Release focused on packaging automation, public release channels, and broader compatibility coverage.

Added

  • Development and nightly-style build publishing to TestPyPI from main using trusted publishing via GitHub Actions OIDC.
  • Additional test coverage for backend parity, packaging consistency, and release workflow support.
  • Monkey-patching support for baseline replacement workflows, including py_vollib_vectorized compatibility-oriented patch helpers.

Changed

  • Versioning is now derived from Git tags via VCS-based build metadata, so stable PyPI releases are tag-driven and development snapshots use .devN versions automatically.

0.1.1 — 2026-03-26

First public release after the initial beta version.
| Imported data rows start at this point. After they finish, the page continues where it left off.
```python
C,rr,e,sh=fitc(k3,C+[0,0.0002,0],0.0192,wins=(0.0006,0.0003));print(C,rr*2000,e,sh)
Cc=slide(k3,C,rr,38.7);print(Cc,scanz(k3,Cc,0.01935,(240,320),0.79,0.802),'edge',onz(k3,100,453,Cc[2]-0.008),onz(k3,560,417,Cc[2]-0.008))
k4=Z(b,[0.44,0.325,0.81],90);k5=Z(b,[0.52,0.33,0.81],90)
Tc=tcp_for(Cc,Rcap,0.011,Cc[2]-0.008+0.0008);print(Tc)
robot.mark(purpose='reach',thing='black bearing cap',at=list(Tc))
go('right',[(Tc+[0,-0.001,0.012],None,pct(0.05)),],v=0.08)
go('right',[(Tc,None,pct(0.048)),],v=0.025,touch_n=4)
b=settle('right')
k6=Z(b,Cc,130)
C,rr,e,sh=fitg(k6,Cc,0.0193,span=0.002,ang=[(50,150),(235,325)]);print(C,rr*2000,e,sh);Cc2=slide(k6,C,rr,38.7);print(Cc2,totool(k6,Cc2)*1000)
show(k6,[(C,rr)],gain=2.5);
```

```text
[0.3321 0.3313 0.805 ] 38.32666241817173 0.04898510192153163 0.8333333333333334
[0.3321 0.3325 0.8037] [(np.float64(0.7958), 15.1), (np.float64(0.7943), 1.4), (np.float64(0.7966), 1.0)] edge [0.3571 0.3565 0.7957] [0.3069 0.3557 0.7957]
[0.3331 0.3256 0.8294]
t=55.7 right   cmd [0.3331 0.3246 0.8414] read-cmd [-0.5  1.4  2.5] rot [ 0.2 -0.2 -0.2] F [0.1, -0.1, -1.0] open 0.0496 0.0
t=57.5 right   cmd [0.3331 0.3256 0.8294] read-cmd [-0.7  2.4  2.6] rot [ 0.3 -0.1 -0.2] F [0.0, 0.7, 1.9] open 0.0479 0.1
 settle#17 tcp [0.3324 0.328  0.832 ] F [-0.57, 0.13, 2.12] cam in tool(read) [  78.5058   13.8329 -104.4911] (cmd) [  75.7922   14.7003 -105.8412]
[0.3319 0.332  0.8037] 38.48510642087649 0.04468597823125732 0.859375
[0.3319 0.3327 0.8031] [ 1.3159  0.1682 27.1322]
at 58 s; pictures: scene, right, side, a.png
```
This release improves runtime correctness, tightens packaging and typing metadata, and aligns backend behaviour across NumPy, PyTorch, and JAX.

Fixed

  • price_dataframe now raises explicit ValueError exceptions instead of relying on bare assert guards.
  • The JAX implied-volatility backend now returns NaN for below-intrinsic and zero-price inputs, matching NumPy and PyTorch behaviour.
  • Backend configuration is now standardized on FAST_VOLLIB_BACKEND;

Added

  • py.typed marker for PEP 561-compatible downstream type-checking.
  • Packaging metadata improvements, including explicit mypy configuration and updated Python version support metadata.

0.1.0 — 2026-03-22

Features

  • Pricingfast_black, fast_black_scholes, fast_black_scholes_merton with full NumPy vectorization and broadcasting.
  • Implied Volatilityfast_implied_volatility and fast_implied_volatility_black using Halley's method with a compiled bisection fallback (~10 M solves / s on CPU).
  • Greeksvectorized_delta, vectorized_gamma, vectorized_theta, vectorized_rho, vectorized_vega, and get_all_greeks.
  • Backend routing — pluggable NumPy, PyTorch, and JAX backends with automatic resolution (FAST_VOLLIB_BACKEND env var, set_backend(), per-call backend= kwarg).
  • DataFrame helperprice_dataframe for end-to-end pricing, IV solving, and Greek computation on a pandas.DataFrame.
  • Compatibility — patch helpers for py_vollib and py_vollib_vectorized namespaces at runtime.

Fixed

  • Corrected Black-76 forward pricing formula (q = r, not q = 0).
  • Added below-intrinsic NaN guard in the PyTorch IV solver.

Performance

  • Pre-computed CDF symmetry (N(-x) = 1 - N(x)) eliminating 5 redundant CDF evaluations per option in the Greeks hot path.
  • Reduced CDF calls in pricing hot path using the same symmetry identity.
  • Compiled bisection fallback yields a 16× throughput improvement on large WRDS-scale datasets compared to the pure Python fallback.